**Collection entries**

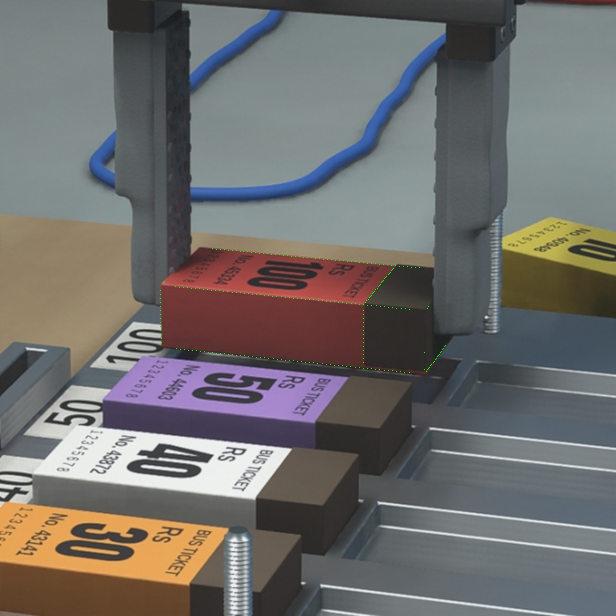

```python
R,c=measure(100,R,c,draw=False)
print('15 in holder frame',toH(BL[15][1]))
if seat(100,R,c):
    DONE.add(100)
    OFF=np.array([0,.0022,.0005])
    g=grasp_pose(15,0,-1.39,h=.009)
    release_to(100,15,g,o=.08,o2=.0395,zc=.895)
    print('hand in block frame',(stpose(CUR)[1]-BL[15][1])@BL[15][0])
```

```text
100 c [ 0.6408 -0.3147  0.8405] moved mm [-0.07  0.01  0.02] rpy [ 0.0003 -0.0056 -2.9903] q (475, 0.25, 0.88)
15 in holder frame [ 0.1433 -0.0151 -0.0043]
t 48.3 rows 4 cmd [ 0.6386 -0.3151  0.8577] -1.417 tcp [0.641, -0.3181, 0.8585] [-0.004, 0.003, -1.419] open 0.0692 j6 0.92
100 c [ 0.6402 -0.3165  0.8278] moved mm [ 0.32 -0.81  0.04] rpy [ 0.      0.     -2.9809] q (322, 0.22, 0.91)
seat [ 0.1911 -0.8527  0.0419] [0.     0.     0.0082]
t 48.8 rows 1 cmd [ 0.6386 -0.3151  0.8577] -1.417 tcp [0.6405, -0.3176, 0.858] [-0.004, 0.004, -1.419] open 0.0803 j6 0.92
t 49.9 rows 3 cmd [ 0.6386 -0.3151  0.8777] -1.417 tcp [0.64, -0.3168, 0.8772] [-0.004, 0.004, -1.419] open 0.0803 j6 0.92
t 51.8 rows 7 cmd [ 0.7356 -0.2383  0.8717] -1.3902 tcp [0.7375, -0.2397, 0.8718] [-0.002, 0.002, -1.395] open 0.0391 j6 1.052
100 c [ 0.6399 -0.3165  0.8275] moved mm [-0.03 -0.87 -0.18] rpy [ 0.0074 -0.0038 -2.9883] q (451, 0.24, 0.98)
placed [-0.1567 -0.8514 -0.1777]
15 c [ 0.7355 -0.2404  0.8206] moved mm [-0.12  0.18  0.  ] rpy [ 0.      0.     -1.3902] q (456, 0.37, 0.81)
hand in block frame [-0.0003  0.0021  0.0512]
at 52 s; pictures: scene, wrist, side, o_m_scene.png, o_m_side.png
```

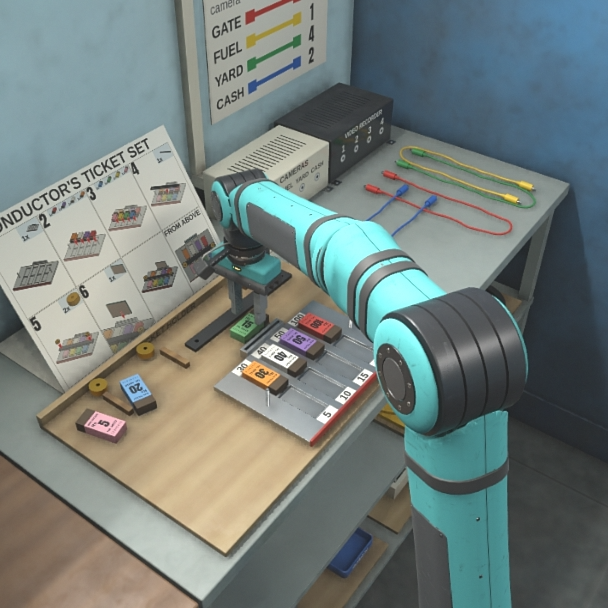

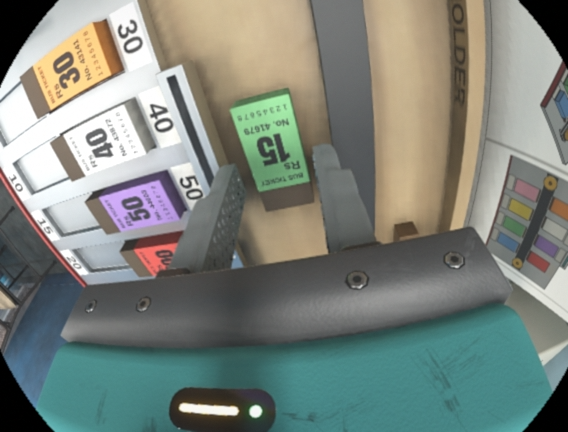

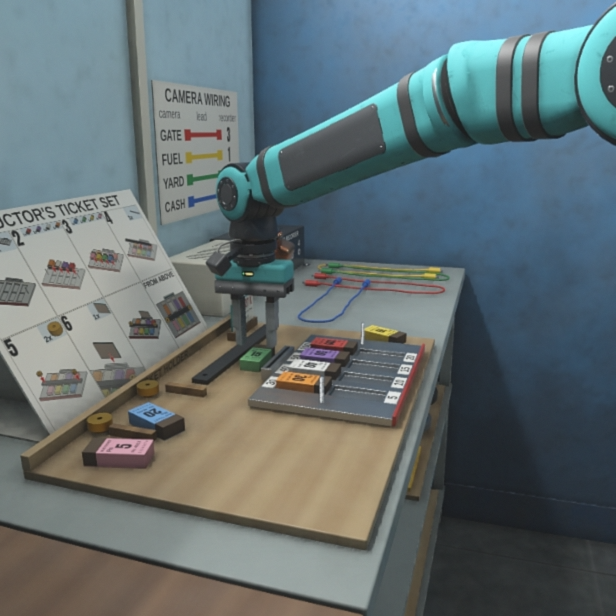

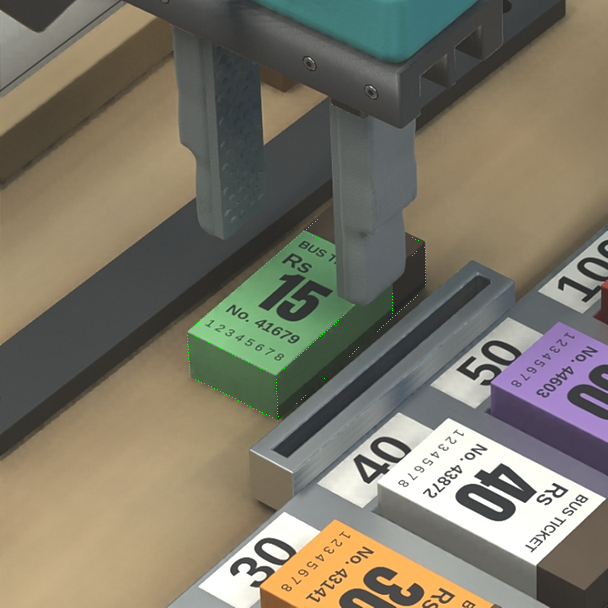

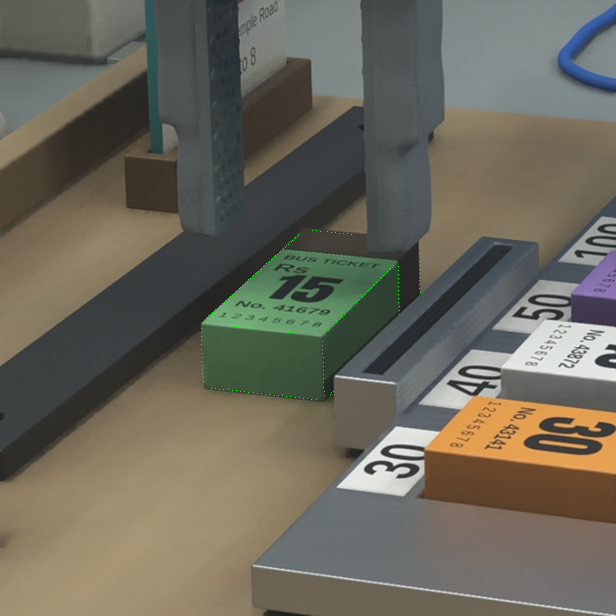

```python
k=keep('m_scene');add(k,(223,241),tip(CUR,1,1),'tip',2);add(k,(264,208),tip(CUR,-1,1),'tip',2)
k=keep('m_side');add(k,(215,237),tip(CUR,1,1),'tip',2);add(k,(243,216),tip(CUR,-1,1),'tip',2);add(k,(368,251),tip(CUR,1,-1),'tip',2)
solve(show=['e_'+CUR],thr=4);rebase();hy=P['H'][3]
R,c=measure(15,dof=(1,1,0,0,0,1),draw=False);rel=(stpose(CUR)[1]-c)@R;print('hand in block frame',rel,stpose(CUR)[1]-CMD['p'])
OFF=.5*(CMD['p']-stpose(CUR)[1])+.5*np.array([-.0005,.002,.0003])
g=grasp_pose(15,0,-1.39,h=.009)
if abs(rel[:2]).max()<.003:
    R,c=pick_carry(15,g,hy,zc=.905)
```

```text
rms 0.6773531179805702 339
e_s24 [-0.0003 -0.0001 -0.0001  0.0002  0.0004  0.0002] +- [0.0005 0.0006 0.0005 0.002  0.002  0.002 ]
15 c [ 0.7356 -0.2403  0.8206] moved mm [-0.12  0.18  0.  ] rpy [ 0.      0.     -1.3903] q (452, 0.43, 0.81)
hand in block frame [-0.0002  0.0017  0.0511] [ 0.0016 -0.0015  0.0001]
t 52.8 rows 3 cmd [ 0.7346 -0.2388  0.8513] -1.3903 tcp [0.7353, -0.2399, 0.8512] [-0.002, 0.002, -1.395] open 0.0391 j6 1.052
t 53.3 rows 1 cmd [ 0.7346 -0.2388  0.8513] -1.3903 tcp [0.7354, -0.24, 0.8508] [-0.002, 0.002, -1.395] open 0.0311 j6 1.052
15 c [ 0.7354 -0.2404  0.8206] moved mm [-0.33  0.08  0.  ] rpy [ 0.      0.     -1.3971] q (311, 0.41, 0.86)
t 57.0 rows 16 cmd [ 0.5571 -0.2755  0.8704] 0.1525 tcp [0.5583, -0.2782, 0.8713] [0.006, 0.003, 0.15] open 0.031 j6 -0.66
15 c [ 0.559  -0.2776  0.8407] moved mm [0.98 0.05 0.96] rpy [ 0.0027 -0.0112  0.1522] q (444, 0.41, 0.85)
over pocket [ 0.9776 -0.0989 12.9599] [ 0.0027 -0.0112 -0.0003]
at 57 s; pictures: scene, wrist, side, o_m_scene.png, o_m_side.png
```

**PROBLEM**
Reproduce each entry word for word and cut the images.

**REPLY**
```python
R,c=measure(100,R,c,draw=False)
print('15 in holder frame',toH(BL[15][1]))
if seat(100,R,c):
    DONE.add(100)
    OFF=np.array([0,.0022,.0005])
    g=grasp_pose(15,0,-1.39,h=.009)
    release_to(100,15,g,o=.08,o2=.0395,zc=.895)
    print('hand in block frame',(stpose(CUR)[1]-BL[15][1])@BL[15][0])
```

```text
100 c [ 0.6408 -0.3147  0.8405] moved mm [-0.07  0.01  0.02] rpy [ 0.0003 -0.0056 -2.9903] q (475, 0.25, 0.88)
15 in holder frame [ 0.1433 -0.0151 -0.0043]
t 48.3 rows 4 cmd [ 0.6386 -0.3151  0.8577] -1.417 tcp [0.641, -0.3181, 0.8585] [-0.004, 0.003, -1.419] open 0.0692 j6 0.92
100 c [ 0.6402 -0.3165  0.8278] moved mm [ 0.32 -0.81  0.04] rpy [ 0.      0.     -2.9809] q (322, 0.22, 0.91)
seat [ 0.1911 -0.8527  0.0419] [0.     0.     0.0082]
t 48.8 rows 1 cmd [ 0.6386 -0.3151  0.8577] -1.417 tcp [0.6405, -0.3176, 0.858] [-0.004, 0.004, -1.419] open 0.0803 j6 0.92
t 49.9 rows 3 cmd [ 0.6386 -0.3151  0.8777] -1.417 tcp [0.64, -0.3168, 0.8772] [-0.004, 0.004, -1.419] open 0.0803 j6 0.92
t 51.8 rows 7 cmd [ 0.7356 -0.2383  0.8717] -1.3902 tcp [0.7375, -0.2397, 0.8718] [-0.002, 0.002, -1.395] open 0.0391 j6 1.052
100 c [ 0.6399 -0.3165  0.8275] moved mm [-0.03 -0.87 -0.18] rpy [ 0.0074 -0.0038 -2.9883] q (451, 0.24, 0.98)
placed [-0.1567 -0.8514 -0.1777]
15 c [ 0.7355 -0.2404  0.8206] moved mm [-0.12  0.18  0.  ] rpy [ 0.      0.     -1.3902] q (456, 0.37, 0.81)
hand in block frame [-0.0003  0.0021  0.0512]
at 52 s; pictures: scene, wrist, side, o_m_scene.png, o_m_side.png
```






```python
k=keep('m_scene');add(k,(223,241),tip(CUR,1,1),'tip',2);add(k,(264,208),tip(CUR,-1,1),'tip',2)
k=keep('m_side');add(k,(215,237),tip(CUR,1,1),'tip',2);add(k,(243,216),tip(CUR,-1,1),'tip',2);add(k,(368,251),tip(CUR,1,-1),'tip',2)
solve(show=['e_'+CUR],thr=4);rebase();hy=P['H'][3]
R,c=measure(15,dof=(1,1,0,0,0,1),draw=False);rel=(stpose(CUR)[1]-c)@R;print('hand in block frame',rel,stpose(CUR)[1]-CMD['p'])
OFF=.5*(CMD['p']-stpose(CUR)[1])+.5*np.array([-.0005,.002,.0003])
g=grasp_pose(15,0,-1.39,h=.009)
if abs(rel[:2]).max()<.003:
    R,c=pick_carry(15,g,hy,zc=.905)
```

```text
rms 0.6773531179805702 339
e_s24 [-0.0003 -0.0001 -0.0001  0.0002  0.0004  0.0002] +- [0.0005 0.0006 0.0005 0.002  0.002  0.002 ]
15 c [ 0.7356 -0.2403  0.8206] moved mm [-0.12  0.18  0.  ] rpy [ 0.      0.     -1.3903] q (452, 0.43, 0.81)
hand in block frame [-0.0002  0.0017  0.0511] [ 0.0016 -0.0015  0.0001]
t 52.8 rows 3 cmd [ 0.7346 -0.2388  0.8513] -1.3903 tcp [0.7353, -0.2399, 0.8512] [-0.002, 0.002, -1.395] open 0.0391 j6 1.052
t 53.3 rows 1 cmd [ 0.7346 -0.2388  0.8513] -1.3903 tcp [0.7354, -0.24, 0.8508] [-0.002, 0.002, -1.395] open 0.0311 j6 1.052
15 c [ 0.7354 -0.2404  0.8206] moved mm [-0.33  0.08  0.  ] rpy [ 0.      0.     -1.3971] q (311, 0.41, 0.86)
t 57.0 rows 16 cmd [ 0.5571 -0.2755  0.8704] 0.1525 tcp [0.5583, -0.2782, 0.8713] [0.006, 0.003, 0.15] open 0.031 j6 -0.66
15 c [ 0.559  -0.2776  0.8407] moved mm [0.98 0.05 0.96] rpy [ 0.0027 -0.0112  0.1522] q (444, 0.41, 0.85)
over pocket [ 0.9776 -0.0989 12.9599] [ 0.0027 -0.0112 -0.0003]
at 57 s; pictures: scene, wrist, side, o_m_scene.png, o_m_side.png
```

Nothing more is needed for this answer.